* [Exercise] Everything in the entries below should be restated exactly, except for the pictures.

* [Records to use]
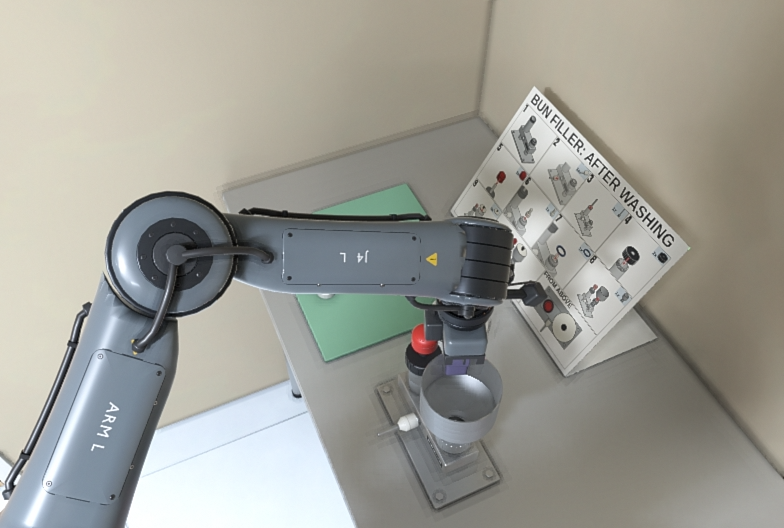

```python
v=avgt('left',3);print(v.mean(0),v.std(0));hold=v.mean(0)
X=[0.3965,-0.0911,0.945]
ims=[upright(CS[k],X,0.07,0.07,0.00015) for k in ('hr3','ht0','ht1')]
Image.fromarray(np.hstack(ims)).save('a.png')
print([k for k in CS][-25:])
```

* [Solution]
```python
v=avgt('left',3);print(v.mean(0),v.std(0));hold=v.mean(0)
X=[0.3965,-0.0911,0.945]
ims=[upright(CS[k],X,0.07,0.07,0.00015) for k in ('hr3','ht0','ht1')]
Image.fromarray(np.hstack(ims)).save('a.png')
print([k for k in CS][-25:])
```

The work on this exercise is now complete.